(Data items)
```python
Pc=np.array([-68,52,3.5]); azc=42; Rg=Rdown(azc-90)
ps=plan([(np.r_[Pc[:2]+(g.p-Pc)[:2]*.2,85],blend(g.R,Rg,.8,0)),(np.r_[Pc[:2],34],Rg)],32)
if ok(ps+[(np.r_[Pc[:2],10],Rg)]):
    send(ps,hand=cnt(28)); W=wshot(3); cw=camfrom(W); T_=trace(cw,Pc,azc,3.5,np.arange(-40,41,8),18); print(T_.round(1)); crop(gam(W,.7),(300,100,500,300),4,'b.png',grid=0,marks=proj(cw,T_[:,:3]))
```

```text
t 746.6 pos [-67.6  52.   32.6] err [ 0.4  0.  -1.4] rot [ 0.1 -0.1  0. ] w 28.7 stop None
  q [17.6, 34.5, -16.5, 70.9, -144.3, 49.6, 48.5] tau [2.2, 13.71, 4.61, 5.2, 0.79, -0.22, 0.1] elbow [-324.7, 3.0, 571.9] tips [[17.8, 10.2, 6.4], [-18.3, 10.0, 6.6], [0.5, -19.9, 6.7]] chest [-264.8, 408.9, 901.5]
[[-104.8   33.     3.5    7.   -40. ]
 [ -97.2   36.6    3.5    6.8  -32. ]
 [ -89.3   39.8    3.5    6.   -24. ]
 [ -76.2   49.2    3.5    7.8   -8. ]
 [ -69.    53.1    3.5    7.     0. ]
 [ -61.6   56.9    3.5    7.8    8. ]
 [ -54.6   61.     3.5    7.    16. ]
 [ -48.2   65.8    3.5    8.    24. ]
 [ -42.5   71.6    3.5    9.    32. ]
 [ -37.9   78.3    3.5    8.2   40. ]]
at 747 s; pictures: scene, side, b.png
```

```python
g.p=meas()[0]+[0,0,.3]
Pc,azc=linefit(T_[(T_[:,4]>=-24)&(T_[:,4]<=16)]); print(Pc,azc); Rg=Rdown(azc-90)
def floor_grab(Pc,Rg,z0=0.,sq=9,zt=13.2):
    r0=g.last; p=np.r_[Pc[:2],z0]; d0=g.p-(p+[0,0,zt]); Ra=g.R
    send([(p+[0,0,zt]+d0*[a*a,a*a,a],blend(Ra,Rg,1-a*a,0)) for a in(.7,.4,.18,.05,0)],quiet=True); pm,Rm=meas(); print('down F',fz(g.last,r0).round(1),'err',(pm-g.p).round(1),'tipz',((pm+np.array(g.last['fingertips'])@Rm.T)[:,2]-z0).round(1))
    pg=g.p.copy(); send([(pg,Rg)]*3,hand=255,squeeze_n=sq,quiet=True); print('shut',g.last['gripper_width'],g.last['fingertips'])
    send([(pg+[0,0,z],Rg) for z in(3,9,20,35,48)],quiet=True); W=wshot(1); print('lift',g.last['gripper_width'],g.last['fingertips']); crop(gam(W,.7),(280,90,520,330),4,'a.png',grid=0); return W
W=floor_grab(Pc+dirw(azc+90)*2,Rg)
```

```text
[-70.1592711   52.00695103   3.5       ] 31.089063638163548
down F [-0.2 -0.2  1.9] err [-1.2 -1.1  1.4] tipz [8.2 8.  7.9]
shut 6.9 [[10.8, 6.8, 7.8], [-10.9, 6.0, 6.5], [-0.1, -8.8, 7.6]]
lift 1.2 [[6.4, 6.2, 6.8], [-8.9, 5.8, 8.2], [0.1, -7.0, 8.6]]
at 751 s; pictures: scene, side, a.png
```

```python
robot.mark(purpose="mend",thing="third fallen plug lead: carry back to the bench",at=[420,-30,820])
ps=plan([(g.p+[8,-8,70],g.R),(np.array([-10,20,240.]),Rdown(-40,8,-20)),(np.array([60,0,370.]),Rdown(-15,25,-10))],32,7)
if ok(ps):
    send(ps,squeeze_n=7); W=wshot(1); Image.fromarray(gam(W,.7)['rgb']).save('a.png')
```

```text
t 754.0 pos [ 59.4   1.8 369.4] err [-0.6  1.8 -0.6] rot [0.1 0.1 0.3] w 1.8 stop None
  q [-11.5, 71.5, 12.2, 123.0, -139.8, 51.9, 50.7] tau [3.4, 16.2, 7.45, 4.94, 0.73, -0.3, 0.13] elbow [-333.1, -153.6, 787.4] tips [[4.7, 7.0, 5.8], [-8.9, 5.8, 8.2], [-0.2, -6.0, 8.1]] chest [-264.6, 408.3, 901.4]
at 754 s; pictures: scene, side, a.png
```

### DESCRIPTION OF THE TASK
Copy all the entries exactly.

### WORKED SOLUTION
```python
Pc=np.array([-68,52,3.5]); azc=42; Rg=Rdown(azc-90)
ps=plan([(np.r_[Pc[:2]+(g.p-Pc)[:2]*.2,85],blend(g.R,Rg,.8,0)),(np.r_[Pc[:2],34],Rg)],32)
if ok(ps+[(np.r_[Pc[:2],10],Rg)]):
    send(ps,hand=cnt(28)); W=wshot(3); cw=camfrom(W); T_=trace(cw,Pc,azc,3.5,np.arange(-40,41,8),18); print(T_.round(1)); crop(gam(W,.7),(300,100,500,300),4,'b.png',grid=0,marks=proj(cw,T_[:,:3]))
```

```text
t 746.6 pos [-67.6  52.   32.6] err [ 0.4  0.  -1.4] rot [ 0.1 -0.1  0. ] w 28.7 stop None
  q [17.6, 34.5, -16.5, 70.9, -144.3, 49.6, 48.5] tau [2.2, 13.71, 4.61, 5.2, 0.79, -0.22, 0.1] elbow [-324.7, 3.0, 571.9] tips [[17.8, 10.2, 6.4], [-18.3, 10.0, 6.6], [0.5, -19.9, 6.7]] chest [-264.8, 408.9, 901.5]
[[-104.8   33.     3.5    7.   -40. ]
 [ -97.2   36.6    3.5    6.8  -32. ]
 [ -89.3   39.8    3.5    6.   -24. ]
 [ -76.2   49.2    3.5    7.8   -8. ]
 [ -69.    53.1    3.5    7.     0. ]
 [ -61.6   56.9    3.5    7.8    8. ]
 [ -54.6   61.     3.5    7.    16. ]
 [ -48.2   65.8    3.5    8.    24. ]
 [ -42.5   71.6    3.5    9.    32. ]
 [ -37.9   78.3    3.5    8.2   40. ]]
at 747 s; pictures: scene, side, b.png
```

```python
g.p=meas()[0]+[0,0,.3]
Pc,azc=linefit(T_[(T_[:,4]>=-24)&(T_[:,4]<=16)]); print(Pc,azc); Rg=Rdown(azc-90)
def floor_grab(Pc,Rg,z0=0.,sq=9,zt=13.2):
    r0=g.last; p=np.r_[Pc[:2],z0]; d0=g.p-(p+[0,0,zt]); Ra=g.R
    send([(p+[0,0,zt]+d0*[a*a,a*a,a],blend(Ra,Rg,1-a*a,0)) for a in(.7,.4,.18,.05,0)],quiet=True); pm,Rm=meas(); print('down F',fz(g.last,r0).round(1),'err',(pm-g.p).round(1),'tipz',((pm+np.array(g.last['fingertips'])@Rm.T)[:,2]-z0).round(1))
    pg=g.p.copy(); send([(pg,Rg)]*3,hand=255,squeeze_n=sq,quiet=True); print('shut',g.last['gripper_width'],g.last['fingertips'])
    send([(pg+[0,0,z],Rg) for z in(3,9,20,35,48)],quiet=True); W=wshot(1); print('lift',g.last['gripper_width'],g.last['fingertips']); crop(gam(W,.7),(280,90,520,330),4,'a.png',grid=0); return W
W=floor_grab(Pc+dirw(azc+90)*2,Rg)
```

```text
[-70.1592711   52.00695103   3.5       ] 31.089063638163548
down F [-0.2 -0.2  1.9] err [-1.2 -1.1  1.4] tipz [8.2 8.  7.9]
shut 6.9 [[10.8, 6.8, 7.8], [-10.9, 6.0, 6.5], [-0.1, -8.8, 7.6]]
lift 1.2 [[6.4, 6.2, 6.8], [-8.9, 5.8, 8.2], [0.1, -7.0, 8.6]]
at 751 s; pictures: scene, side, a.png
```

```python
robot.mark(purpose="mend",thing="third fallen plug lead: carry back to the bench",at=[420,-30,820])
ps=plan([(g.p+[8,-8,70],g.R),(np.array([-10,20,240.]),Rdown(-40,8,-20)),(np.array([60,0,370.]),Rdown(-15,25,-10))],32,7)
if ok(ps):
    send(ps,squeeze_n=7); W=wshot(1); Image.fromarray(gam(W,.7)['rgb']).save('a.png')
```

```text
t 754.0 pos [ 59.4   1.8 369.4] err [-0.6  1.8 -0.6] rot [0.1 0.1 0.3] w 1.8 stop None
  q [-11.5, 71.5, 12.2, 123.0, -139.8, 51.9, 50.7] tau [3.4, 16.2, 7.45, 4.94, 0.73, -0.3, 0.13] elbow [-333.1, -153.6, 787.4] tips [[4.7, 7.0, 5.8], [-8.9, 5.8, 8.2], [-0.2, -6.0, 8.1]] chest [-264.6, 408.3, 901.4]
at 754 s; pictures: scene, side, a.png
```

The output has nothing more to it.